Agree on what is a Definition of a Complete Story

An agreement between the 3 needs to be made to what state the feature has to be in before it’s accepted into the sprint. A Backlog item cannot be a Blank Cheque and often Acceptance Criteria needs to be added. IF later something has been missed it needs to be added as a new item to the Backlog. No one gets things 100% right so it should be expected that new items are added to the backlog but it shouldn’t derail the progress of the current Backlog item.

Using a common syntax is useful also when creating Acceptance Criteria. In a previous life my team created testing that was developer lead using the Gherkin Syntax, however to get that to work in the development cycle, whe taught the B.A. to write their stories using the same syntax so the was no obscurity of what was required.

Given I have a valid Trade with the following details  
     | Field | Value |  
     | LegalEntity | Party1 |  
     | Counterparty | Party2 |  
     | Book | Gas |  
When I save the Trade  
Then  I have a success message  
And the trade is displayed with the following details  
    | Field | Value |  
    | LegalEntity | Party1 |  
    | Counterparty | Party2 |  
    | Book | Gas |  
    | Status | Draft |  Code language: JavaScript (javascript)

You may not like the Gherkin syntax but the important thing to do is come up with a common way to communicate the requirements to the developer and the tester that leaves little to interpretation.

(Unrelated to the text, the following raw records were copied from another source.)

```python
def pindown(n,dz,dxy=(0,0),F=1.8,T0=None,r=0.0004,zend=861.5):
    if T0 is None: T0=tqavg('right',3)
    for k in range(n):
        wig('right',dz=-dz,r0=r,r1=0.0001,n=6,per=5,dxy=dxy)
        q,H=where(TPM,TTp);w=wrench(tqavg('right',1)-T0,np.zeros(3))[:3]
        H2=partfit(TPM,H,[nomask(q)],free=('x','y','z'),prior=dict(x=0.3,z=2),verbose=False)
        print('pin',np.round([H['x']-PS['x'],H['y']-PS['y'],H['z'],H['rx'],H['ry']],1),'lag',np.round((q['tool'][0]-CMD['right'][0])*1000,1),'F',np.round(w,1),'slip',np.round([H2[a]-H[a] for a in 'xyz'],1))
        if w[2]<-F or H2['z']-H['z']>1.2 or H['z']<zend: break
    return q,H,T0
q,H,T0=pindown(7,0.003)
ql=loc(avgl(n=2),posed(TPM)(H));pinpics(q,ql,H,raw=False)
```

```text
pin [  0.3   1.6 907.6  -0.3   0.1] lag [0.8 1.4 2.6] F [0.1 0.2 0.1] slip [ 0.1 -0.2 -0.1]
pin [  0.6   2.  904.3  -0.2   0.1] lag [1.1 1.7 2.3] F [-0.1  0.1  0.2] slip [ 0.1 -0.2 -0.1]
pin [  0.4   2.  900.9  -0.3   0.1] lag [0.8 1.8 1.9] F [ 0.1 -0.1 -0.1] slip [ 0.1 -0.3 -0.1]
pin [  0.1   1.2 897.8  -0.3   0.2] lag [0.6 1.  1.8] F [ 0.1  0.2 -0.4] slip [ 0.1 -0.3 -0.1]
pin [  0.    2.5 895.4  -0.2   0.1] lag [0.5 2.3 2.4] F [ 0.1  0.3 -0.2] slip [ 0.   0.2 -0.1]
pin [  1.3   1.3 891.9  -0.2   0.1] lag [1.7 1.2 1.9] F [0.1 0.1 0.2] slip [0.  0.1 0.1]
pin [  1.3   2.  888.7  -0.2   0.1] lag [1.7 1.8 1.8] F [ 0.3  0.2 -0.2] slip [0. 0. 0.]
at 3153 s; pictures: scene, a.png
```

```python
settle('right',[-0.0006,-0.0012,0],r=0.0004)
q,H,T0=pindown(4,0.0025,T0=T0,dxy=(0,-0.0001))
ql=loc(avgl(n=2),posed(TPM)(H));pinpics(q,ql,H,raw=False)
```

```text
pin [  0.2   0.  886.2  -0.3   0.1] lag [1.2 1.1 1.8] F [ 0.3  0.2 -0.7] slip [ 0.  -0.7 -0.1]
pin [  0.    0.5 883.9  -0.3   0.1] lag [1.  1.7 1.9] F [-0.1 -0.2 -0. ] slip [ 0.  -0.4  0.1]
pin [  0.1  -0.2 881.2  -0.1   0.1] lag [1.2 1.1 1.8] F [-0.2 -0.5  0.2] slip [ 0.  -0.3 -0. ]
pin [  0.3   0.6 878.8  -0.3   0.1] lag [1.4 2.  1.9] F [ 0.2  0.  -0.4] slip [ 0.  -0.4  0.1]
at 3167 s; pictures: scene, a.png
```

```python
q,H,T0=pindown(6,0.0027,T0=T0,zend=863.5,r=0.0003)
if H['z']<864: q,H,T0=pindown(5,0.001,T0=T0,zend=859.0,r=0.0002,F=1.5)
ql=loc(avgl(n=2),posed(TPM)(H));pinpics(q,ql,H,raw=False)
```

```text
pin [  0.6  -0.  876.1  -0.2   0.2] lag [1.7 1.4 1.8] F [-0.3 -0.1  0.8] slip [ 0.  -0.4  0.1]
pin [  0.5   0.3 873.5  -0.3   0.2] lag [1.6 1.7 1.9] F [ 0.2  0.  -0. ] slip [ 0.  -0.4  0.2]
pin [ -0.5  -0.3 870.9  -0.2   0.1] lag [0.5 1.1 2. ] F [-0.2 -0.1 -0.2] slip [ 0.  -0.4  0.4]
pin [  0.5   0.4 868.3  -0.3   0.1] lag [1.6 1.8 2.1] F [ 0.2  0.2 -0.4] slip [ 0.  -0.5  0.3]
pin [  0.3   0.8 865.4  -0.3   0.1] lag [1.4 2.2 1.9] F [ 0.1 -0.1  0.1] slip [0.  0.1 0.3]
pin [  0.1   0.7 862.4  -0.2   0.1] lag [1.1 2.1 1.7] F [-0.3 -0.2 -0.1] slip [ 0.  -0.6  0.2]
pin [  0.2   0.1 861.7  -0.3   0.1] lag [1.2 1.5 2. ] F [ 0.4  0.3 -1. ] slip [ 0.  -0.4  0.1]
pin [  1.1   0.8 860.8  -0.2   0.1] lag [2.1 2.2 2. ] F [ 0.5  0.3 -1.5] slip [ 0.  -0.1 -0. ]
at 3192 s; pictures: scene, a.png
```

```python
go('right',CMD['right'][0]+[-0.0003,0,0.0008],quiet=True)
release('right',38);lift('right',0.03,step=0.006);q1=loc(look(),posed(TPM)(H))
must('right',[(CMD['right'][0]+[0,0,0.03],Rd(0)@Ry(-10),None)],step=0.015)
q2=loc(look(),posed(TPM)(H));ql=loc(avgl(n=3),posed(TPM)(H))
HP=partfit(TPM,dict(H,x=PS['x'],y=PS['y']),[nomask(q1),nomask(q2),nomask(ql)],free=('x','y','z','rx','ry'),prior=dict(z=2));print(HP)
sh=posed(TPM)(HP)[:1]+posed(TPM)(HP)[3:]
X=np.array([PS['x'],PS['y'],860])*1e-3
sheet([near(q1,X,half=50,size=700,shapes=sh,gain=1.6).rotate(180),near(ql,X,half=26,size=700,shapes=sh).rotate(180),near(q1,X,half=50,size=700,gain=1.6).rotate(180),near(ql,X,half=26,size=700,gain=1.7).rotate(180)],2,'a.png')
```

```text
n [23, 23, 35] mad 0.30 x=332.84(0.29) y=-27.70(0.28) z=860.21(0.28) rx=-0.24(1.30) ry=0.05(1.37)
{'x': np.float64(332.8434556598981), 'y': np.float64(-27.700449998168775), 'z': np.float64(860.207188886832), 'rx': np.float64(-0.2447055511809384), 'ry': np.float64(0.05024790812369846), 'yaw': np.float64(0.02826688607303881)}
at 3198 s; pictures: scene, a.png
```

Don’t be scared to release incremental changes


Loose coupling of code lends itself to this. You should be able to release small incremental changes without impacting anything. In the situation where I have 2 services speaking to each other, adding a new field should not impact the downstream service. It should just ignore that field. Json if more forgiving than XML these days. In the case of a breaking change however there are a few things you can do

  1. Version. It’s not as easy as it looks in practice but still a good solution once you pick up momentum with it. Adding it to your URL (e.g. /api/v2/Trade ) can make things such as your UI easy to switch over from one to the other
  2. Manage breaking changes by duplicating fields. If you are moving a field from one location on your object to another, in the short-term duplicate it. Old consumers will still work along side new consumers. Json serializers will just ignore fields it doesn’t understand.
  3. Feature Toggling. UI done but backend isn’t? Feature toggle it with a variable. Once the backend service released, you can just toggle it on. I have seen this becoming more and more common recently.


Shift Left!

Shift Left testing was coined back in 2001 and since then due to the effectiveness it has been picked up by other areas such as DevSecOps. The concept itself is to think about and implement testing early in your SDLC and not something that comes at the end. Those familiar with ATDD will recognize it as an extreme version of shifting left. An important part of the Shift Left concept is integrating it into your CI/CD. A Nirvana state in microservices for me is to have Multirepos that contain a micro-frontend, a micro-service, database scripts and test packs. Everytime you checkin and push your feature, the CI/CD has everything it needs to create and test the service (as well as deploy later). More importantly though we have broken down our big test pack and. IMHO best efforts should be undergone to reduce/remove and scheduled tests or manually run processes at the end. UAT testing should be a matter of showing the end user in your sprint demo the new feature. If you have automated the testing and have the evidence, there should be no need to have someone spend a week manually testing things.


It’s a Team thing

Most importantly a team needs to do what’s right by them and work together with the objective of Keeping it Simple. Have a retrospective, work out the issues and be-involved throughout the SDLC. Being Agile should be less regimented than waterfall. Doing a stand-up everyday in a sprint doesn’t make you Agile. The ceremonies are there as tools not commandments. Be open to change as a team and work out what works best for you.


Have you had a similar experience? Is there other things you have seen or solved? I would love to here.